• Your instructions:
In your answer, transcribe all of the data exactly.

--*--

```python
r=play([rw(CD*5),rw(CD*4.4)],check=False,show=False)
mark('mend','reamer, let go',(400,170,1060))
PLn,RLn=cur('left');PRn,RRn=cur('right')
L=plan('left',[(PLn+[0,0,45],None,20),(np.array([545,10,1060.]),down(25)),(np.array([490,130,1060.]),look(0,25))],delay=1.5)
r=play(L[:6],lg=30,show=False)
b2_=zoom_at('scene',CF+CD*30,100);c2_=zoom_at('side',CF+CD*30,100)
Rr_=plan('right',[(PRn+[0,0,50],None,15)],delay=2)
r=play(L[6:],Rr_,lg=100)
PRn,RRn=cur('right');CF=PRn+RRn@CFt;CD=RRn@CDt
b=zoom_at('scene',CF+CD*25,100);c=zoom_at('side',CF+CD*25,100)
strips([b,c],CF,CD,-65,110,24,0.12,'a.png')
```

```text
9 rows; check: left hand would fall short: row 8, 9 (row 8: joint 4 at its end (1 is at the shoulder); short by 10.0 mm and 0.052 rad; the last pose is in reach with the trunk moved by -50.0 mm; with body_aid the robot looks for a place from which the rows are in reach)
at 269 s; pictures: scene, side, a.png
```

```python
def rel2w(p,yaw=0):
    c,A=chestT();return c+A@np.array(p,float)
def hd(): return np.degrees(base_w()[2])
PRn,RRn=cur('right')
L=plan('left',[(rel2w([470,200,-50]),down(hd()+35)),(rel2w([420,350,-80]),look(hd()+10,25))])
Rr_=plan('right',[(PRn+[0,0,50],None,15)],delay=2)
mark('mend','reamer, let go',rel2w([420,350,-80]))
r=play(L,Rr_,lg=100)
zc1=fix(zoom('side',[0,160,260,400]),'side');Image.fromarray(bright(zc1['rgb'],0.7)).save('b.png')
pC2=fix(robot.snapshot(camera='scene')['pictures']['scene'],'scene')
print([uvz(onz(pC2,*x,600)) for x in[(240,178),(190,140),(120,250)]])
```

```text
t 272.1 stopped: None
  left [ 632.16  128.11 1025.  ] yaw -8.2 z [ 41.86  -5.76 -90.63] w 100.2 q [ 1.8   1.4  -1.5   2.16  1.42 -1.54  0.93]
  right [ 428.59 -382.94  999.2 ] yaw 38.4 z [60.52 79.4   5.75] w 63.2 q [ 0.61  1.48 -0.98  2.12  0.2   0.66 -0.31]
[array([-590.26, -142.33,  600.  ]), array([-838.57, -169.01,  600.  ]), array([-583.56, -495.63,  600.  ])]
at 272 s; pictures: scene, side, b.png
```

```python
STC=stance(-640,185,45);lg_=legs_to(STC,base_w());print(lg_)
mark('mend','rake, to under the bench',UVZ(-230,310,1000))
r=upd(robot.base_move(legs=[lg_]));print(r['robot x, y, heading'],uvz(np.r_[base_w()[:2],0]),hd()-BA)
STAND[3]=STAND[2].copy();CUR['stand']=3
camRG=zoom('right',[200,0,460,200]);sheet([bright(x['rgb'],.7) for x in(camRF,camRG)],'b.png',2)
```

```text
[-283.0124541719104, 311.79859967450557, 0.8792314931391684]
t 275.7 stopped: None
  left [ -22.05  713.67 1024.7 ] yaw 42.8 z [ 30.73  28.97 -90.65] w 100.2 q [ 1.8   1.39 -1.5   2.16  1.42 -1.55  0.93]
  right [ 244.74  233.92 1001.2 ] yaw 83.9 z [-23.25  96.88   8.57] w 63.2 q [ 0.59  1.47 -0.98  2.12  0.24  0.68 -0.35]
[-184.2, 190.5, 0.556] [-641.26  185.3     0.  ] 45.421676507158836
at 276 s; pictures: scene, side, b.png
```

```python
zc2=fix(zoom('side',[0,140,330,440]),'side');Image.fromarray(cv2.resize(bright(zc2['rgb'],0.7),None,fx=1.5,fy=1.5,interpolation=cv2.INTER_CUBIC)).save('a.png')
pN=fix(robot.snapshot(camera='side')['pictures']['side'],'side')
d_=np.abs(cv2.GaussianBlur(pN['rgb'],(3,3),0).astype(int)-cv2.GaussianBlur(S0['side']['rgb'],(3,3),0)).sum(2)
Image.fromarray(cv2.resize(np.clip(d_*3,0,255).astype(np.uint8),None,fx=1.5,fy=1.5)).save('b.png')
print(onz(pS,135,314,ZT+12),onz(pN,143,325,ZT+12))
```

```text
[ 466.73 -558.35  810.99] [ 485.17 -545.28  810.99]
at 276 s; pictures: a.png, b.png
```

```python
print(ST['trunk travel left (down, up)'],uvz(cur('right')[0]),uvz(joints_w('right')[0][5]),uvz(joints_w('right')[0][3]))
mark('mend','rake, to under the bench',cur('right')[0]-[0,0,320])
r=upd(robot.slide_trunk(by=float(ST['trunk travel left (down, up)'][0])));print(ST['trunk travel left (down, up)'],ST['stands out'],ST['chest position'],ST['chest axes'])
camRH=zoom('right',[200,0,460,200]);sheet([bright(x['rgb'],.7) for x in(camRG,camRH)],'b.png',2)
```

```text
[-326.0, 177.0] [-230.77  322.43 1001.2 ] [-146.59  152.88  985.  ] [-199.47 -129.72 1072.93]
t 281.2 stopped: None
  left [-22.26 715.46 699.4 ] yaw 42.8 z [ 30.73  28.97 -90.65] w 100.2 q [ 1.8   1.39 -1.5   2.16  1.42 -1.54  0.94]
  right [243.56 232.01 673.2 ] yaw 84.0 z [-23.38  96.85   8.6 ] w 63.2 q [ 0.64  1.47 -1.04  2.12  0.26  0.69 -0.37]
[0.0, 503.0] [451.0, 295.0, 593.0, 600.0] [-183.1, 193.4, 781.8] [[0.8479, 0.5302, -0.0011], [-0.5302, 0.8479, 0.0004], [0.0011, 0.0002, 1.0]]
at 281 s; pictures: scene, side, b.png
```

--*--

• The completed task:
```python
r=play([rw(CD*5),rw(CD*4.4)],check=False,show=False)
mark('mend','reamer, let go',(400,170,1060))
PLn,RLn=cur('left');PRn,RRn=cur('right')
L=plan('left',[(PLn+[0,0,45],None,20),(np.array([545,10,1060.]),down(25)),(np.array([490,130,1060.]),look(0,25))],delay=1.5)
r=play(L[:6],lg=30,show=False)
b2_=zoom_at('scene',CF+CD*30,100);c2_=zoom_at('side',CF+CD*30,100)
Rr_=plan('right',[(PRn+[0,0,50],None,15)],delay=2)
r=play(L[6:],Rr_,lg=100)
PRn,RRn=cur('right');CF=PRn+RRn@CFt;CD=RRn@CDt
b=zoom_at('scene',CF+CD*25,100);c=zoom_at('side',CF+CD*25,100)
strips([b,c],CF,CD,-65,110,24,0.12,'a.png')
```

```text
9 rows; check: left hand would fall short: row 8, 9 (row 8: joint 4 at its end (1 is at the shoulder); short by 10.0 mm and 0.052 rad; the last pose is in reach with the trunk moved by -50.0 mm; with body_aid the robot looks for a place from which the rows are in reach)
at 269 s; pictures: scene, side, a.png
```

```python
def rel2w(p,yaw=0):
    c,A=chestT();return c+A@np.array(p,float)
def hd(): return np.degrees(base_w()[2])
PRn,RRn=cur('right')
L=plan('left',[(rel2w([470,200,-50]),down(hd()+35)),(rel2w([420,350,-80]),look(hd()+10,25))])
Rr_=plan('right',[(PRn+[0,0,50],None,15)],delay=2)
mark('mend','reamer, let go',rel2w([420,350,-80]))
r=play(L,Rr_,lg=100)
zc1=fix(zoom('side',[0,160,260,400]),'side');Image.fromarray(bright(zc1['rgb'],0.7)).save('b.png')
pC2=fix(robot.snapshot(camera='scene')['pictures']['scene'],'scene')
print([uvz(onz(pC2,*x,600)) for x in[(240,178),(190,140),(120,250)]])
```

```text
t 272.1 stopped: None
  left [ 632.16  128.11 1025.  ] yaw -8.2 z [ 41.86  -5.76 -90.63] w 100.2 q [ 1.8   1.4  -1.5   2.16  1.42 -1.54  0.93]
  right [ 428.59 -382.94  999.2 ] yaw 38.4 z [60.52 79.4   5.75] w 63.2 q [ 0.61  1.48 -0.98  2.12  0.2   0.66 -0.31]
[array([-590.26, -142.33,  600.  ]), array([-838.57, -169.01,  600.  ]), array([-583.56, -495.63,  600.  ])]
at 272 s; pictures: scene, side, b.png
```

```python
STC=stance(-640,185,45);lg_=legs_to(STC,base_w());print(lg_)
mark('mend','rake, to under the bench',UVZ(-230,310,1000))
r=upd(robot.base_move(legs=[lg_]));print(r['robot x, y, heading'],uvz(np.r_[base_w()[:2],0]),hd()-BA)
STAND[3]=STAND[2].copy();CUR['stand']=3
camRG=zoom('right',[200,0,460,200]);sheet([bright(x['rgb'],.7) for x in(camRF,camRG)],'b.png',2)
```

```text
[-283.0124541719104, 311.79859967450557, 0.8792314931391684]
t 275.7 stopped: None
  left [ -22.05  713.67 1024.7 ] yaw 42.8 z [ 30.73  28.97 -90.65] w 100.2 q [ 1.8   1.39 -1.5   2.16  1.42 -1.55  0.93]
  right [ 244.74  233.92 1001.2 ] yaw 83.9 z [-23.25  96.88   8.57] w 63.2 q [ 0.59  1.47 -0.98  2.12  0.24  0.68 -0.35]
[-184.2, 190.5, 0.556] [-641.26  185.3     0.  ] 45.421676507158836
at 276 s; pictures: scene, side, b.png
```

```python
zc2=fix(zoom('side',[0,140,330,440]),'side');Image.fromarray(cv2.resize(bright(zc2['rgb'],0.7),None,fx=1.5,fy=1.5,interpolation=cv2.INTER_CUBIC)).save('a.png')
pN=fix(robot.snapshot(camera='side')['pictures']['side'],'side')
d_=np.abs(cv2.GaussianBlur(pN['rgb'],(3,3),0).astype(int)-cv2.GaussianBlur(S0['side']['rgb'],(3,3),0)).sum(2)
Image.fromarray(cv2.resize(np.clip(d_*3,0,255).astype(np.uint8),None,fx=1.5,fy=1.5)).save('b.png')
print(onz(pS,135,314,ZT+12),onz(pN,143,325,ZT+12))
```

```text
[ 466.73 -558.35  810.99] [ 485.17 -545.28  810.99]
at 276 s; pictures: a.png, b.png
```

```python
print(ST['trunk travel left (down, up)'],uvz(cur('right')[0]),uvz(joints_w('right')[0][5]),uvz(joints_w('right')[0][3]))
mark('mend','rake, to under the bench',cur('right')[0]-[0,0,320])
r=upd(robot.slide_trunk(by=float(ST['trunk travel left (down, up)'][0])));print(ST['trunk travel left (down, up)'],ST['stands out'],ST['chest position'],ST['chest axes'])
camRH=zoom('right',[200,0,460,200]);sheet([bright(x['rgb'],.7) for x in(camRG,camRH)],'b.png',2)
```

```text
[-326.0, 177.0] [-230.77  322.43 1001.2 ] [-146.59  152.88  985.  ] [-199.47 -129.72 1072.93]
t 281.2 stopped: None
  left [-22.26 715.46 699.4 ] yaw 42.8 z [ 30.73  28.97 -90.65] w 100.2 q [ 1.8   1.39 -1.5   2.16  1.42 -1.54  0.94]
  right [243.56 232.01 673.2 ] yaw 84.0 z [-23.38  96.85   8.6 ] w 63.2 q [ 0.64  1.47 -1.04  2.12  0.26  0.69 -0.37]
[0.0, 503.0] [451.0, 295.0, 593.0, 600.0] [-183.1, 193.4, 781.8] [[0.8479, 0.5302, -0.0011], [-0.5302, 0.8479, 0.0004], [0.0011, 0.0002, 1.0]]
at 281 s; pictures: scene, side, b.png
```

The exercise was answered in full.